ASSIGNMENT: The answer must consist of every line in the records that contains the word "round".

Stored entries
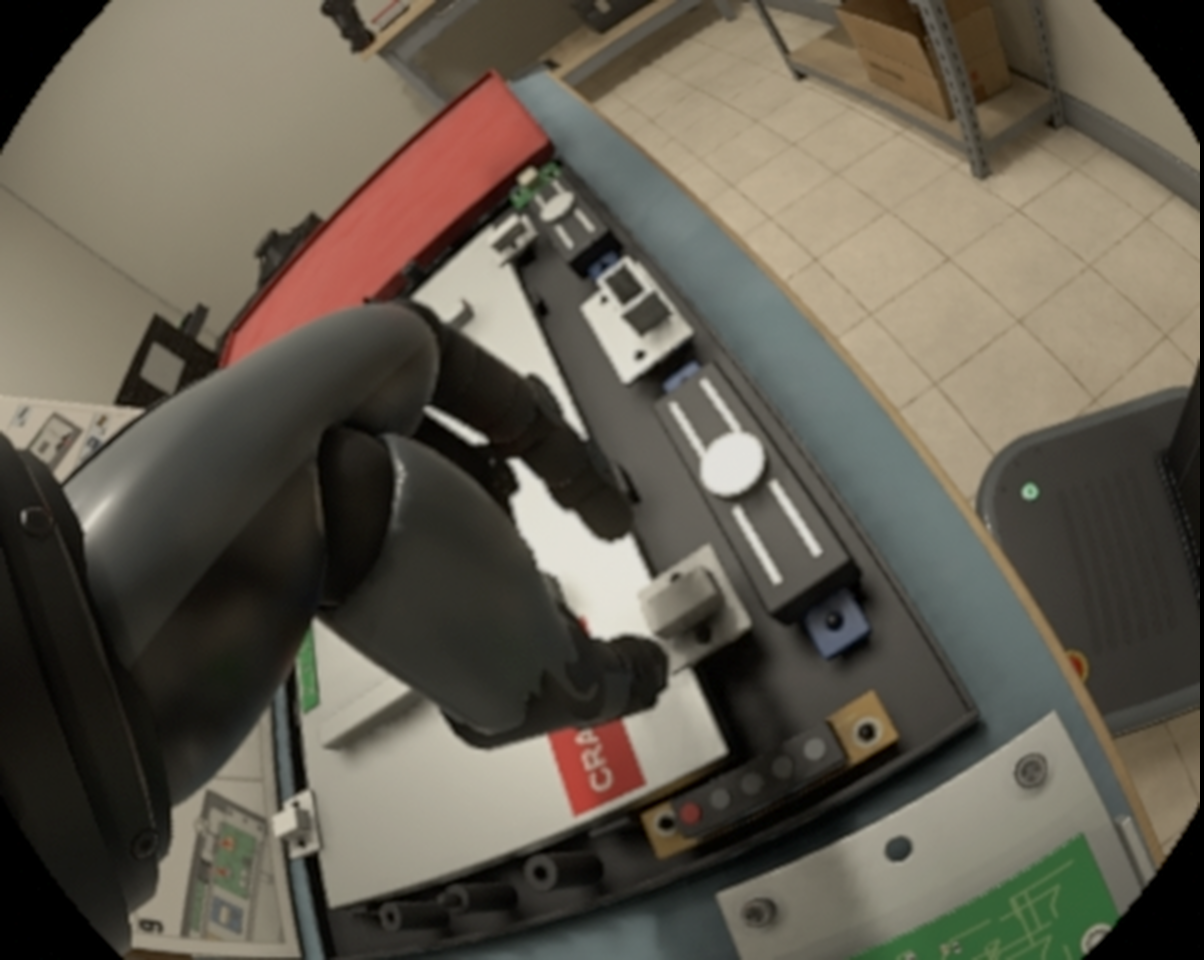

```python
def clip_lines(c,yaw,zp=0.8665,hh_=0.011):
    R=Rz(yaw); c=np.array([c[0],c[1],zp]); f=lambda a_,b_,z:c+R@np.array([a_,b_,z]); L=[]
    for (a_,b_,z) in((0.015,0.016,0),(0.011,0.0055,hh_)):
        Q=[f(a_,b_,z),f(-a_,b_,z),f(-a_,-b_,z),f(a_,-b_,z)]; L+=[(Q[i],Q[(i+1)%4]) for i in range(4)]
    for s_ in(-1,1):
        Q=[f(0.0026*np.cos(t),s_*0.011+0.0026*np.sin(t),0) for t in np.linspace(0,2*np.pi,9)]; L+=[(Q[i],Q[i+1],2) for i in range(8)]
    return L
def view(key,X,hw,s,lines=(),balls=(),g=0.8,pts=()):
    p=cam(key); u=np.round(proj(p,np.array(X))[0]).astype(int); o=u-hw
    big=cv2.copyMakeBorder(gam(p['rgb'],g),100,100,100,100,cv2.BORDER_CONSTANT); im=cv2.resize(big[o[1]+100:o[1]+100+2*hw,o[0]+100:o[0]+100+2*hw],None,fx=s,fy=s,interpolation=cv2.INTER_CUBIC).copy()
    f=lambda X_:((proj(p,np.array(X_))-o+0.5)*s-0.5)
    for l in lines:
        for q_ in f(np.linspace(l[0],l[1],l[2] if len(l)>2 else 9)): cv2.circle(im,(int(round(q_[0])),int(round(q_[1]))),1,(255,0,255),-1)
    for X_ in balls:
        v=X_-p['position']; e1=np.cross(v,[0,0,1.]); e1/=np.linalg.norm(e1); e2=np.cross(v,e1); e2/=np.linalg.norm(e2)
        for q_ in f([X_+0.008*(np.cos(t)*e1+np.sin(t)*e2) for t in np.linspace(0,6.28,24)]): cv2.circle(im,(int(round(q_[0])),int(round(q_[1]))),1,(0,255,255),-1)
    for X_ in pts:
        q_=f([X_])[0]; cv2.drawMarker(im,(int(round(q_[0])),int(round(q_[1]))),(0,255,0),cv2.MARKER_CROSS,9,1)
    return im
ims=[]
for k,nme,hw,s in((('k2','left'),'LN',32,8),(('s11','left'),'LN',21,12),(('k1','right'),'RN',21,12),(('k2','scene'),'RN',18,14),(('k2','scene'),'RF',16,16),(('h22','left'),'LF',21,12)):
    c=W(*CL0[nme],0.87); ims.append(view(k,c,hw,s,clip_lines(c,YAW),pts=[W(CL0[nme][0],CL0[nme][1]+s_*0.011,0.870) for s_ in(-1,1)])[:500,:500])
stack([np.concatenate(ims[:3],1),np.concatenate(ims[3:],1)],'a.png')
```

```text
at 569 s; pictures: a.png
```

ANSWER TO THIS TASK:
    p=cam(key); u=np.round(proj(p,np.array(X))[0]).astype(int); o=u-hw
        for q_ in f(np.linspace(l[0],l[1],l[2] if len(l)>2 else 9)): cv2.circle(im,(int(round(q_[0])),int(round(q_[1]))),1,(255,0,255),-1)
        for q_ in f([X_+0.008*(np.cos(t)*e1+np.sin(t)*e2) for t in np.linspace(0,6.28,24)]): cv2.circle(im,(int(round(q_[0])),int(round(q_[1]))),1,(0,255,255),-1)
        q_=f([X_])[0]; cv2.drawMarker(im,(int(round(q_[0])),int(round(q_[1]))),(0,255,0),cv2.MARKER_CROSS,9,1)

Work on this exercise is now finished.